A former colleague at Men's Health emailed me yesterday to give me a heads-up on this story, which appears in the magazine's November issue. The story is a reassessment of the dangers of saturated fat in our diets, as well as an endorsement of its substantial but rarely mentioned benefits.

The former coworker added: "Did you ever imagine a day when this would run in MH?"

Frankly, no. I remember too well the battles over how we should approach the paradigm shift in nutrition science and practice. MH, like every health and fitness magazine, was stuck on the low-fat, low-protein, high-carb treadmill. If someone did a search of the Rodale database for the phrase "artery-clogging saturated fat," I'd expect it to come up thousands of times.

Beyond cardiovascular effects, we regarded dietary fat as something that automatically produced love handles and double chins. I can remember editing a book and having to correct a researcher who used the words "fatty" and "fattening" interchangeably. I couldn't convince her that a human body could use fat for energy.

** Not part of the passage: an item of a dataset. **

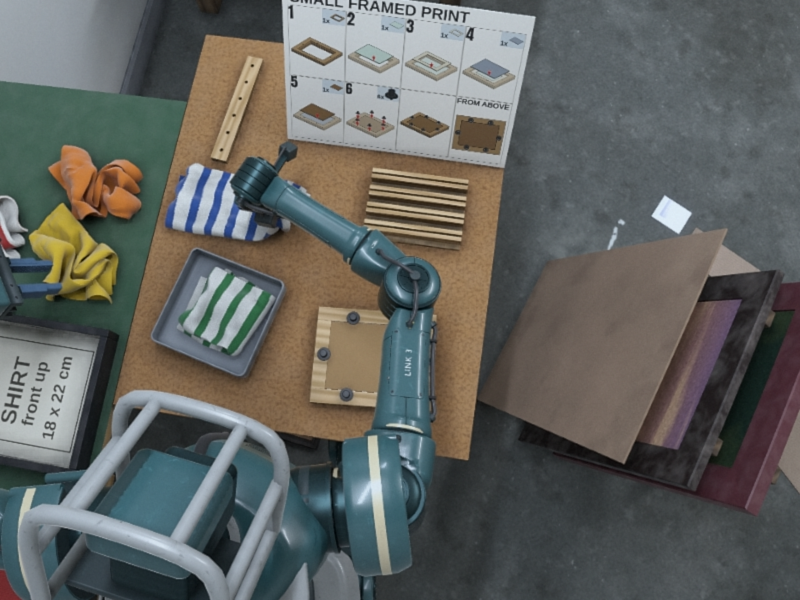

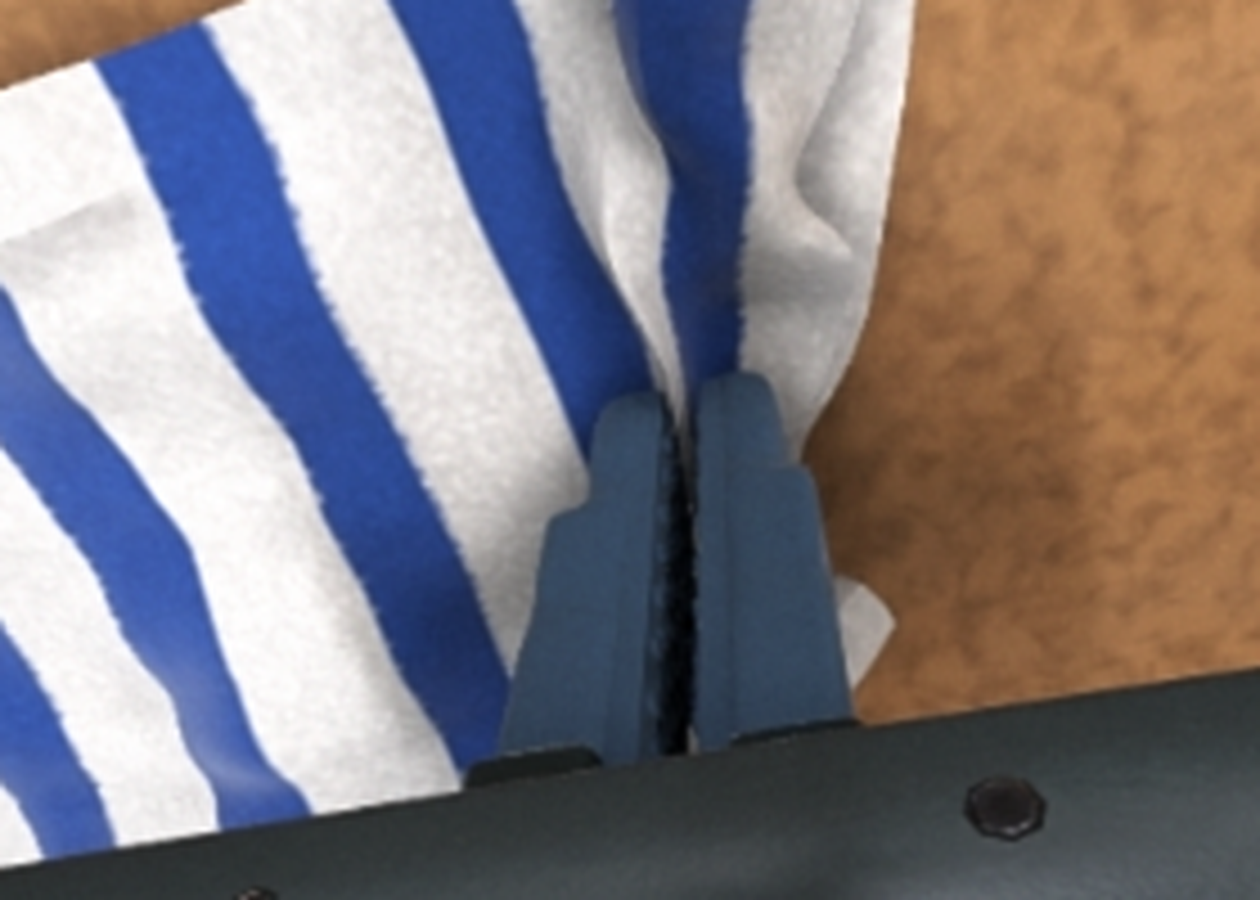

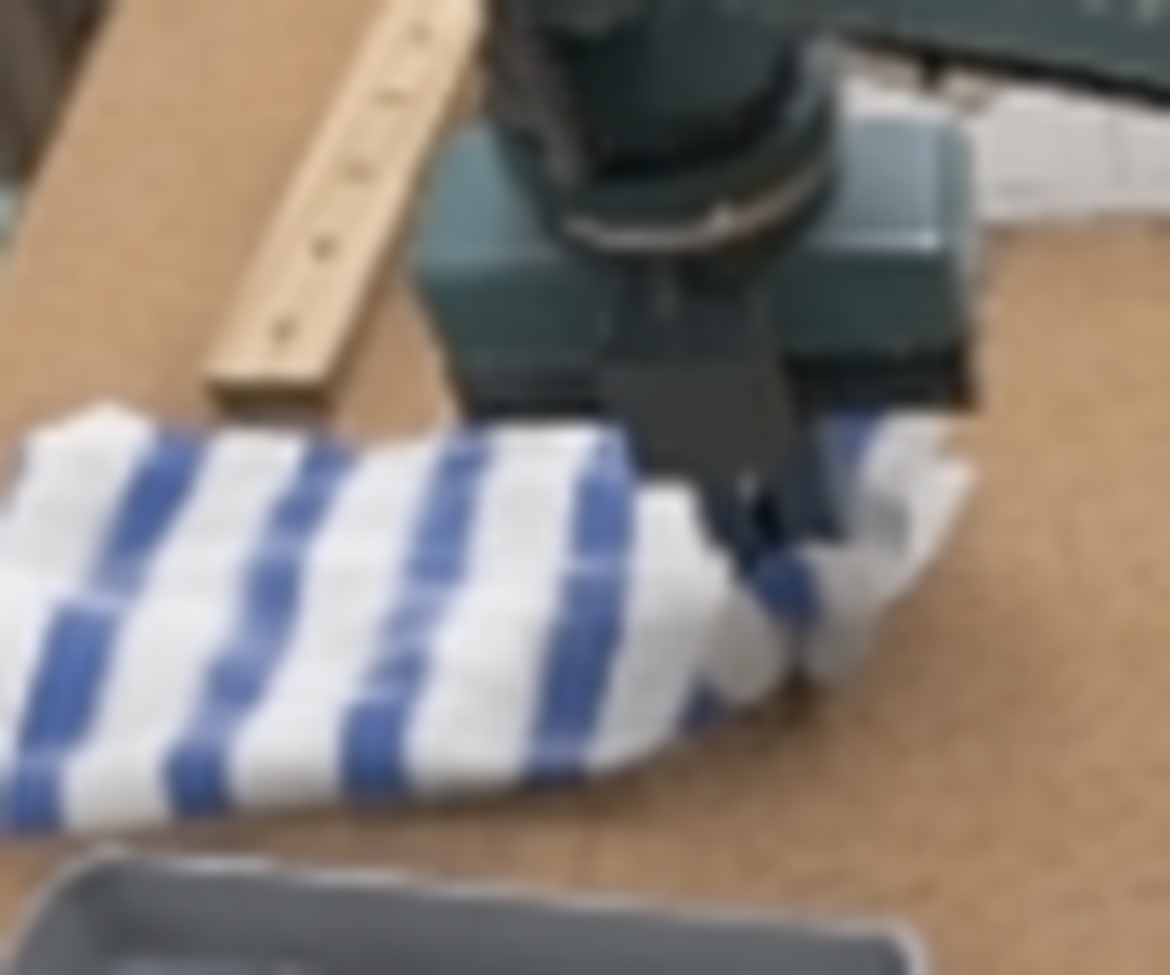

The MH story is a terrific roundup of what we know about saturated fat, and what we think we know that's been discredited. I recommend reading the entire thing. But because this is a blog, and the Blogger's Code requires that I use someone else's copyrighted material in every post, I'll highlight my favorite section:

Perhaps the apparent bias against saturated fat is most evident in studies on low-carbohydrate diets. Many versions of this approach are controversial because they place no limitations on saturated-fat intake. As a result, supporters of the diet-heart hypothesis have argued that low-carb diets will increase the risk of heart disease. But published research doesn't show this to be the case. When people on low-carb diets have been compared head-to-head with those on low-fat diets, the low-carb dieters typically scored significantly better on markers of heart disease, including small, dense LDL cholesterol, HDL/LDL ratio, and triglycerides, which are a measure of the amount of fat circulating in your blood.

For example, in a new 12-week study, University of Connecticut scientists placed overweight men and women on either a low-carb or low-fat diet. Those who followed the low-carb diet consumed 36 grams of saturated fat per day (22 percent of total calories), which represented more than three times the amount in the low-fat diet. Yet despite this considerably greater intake of saturated fat, the low-carb dieters reduced both their number of small, dense LDL cholesterol and their HDL/LDL ratio to a greater degree than those who ate a low-fat diet. In addition, triglycerides decreased by 51 percent in the low-carb group -- compared with 19 percent in the low-fat group.

As it happens, I have records of fasted blood work taken in July 2000, right before I switched from a low-fat diet to the balanced-macronutrient diet we used in Testosterone Advantage Plan. I also had fasted blood work in December 2005, when I applied for a new life-insurance policy.

In those 5+ years of eating a higher-fat, lower-carb diet, my total cholesterol went up from 161 to 198. But because my HDL went up from 49 to 62, I improved my ratio of HDL to LDL by a fraction. My triglycerides went down from 83 to 71, and the amount of glucose in my blood stayed exactly the same, at 94.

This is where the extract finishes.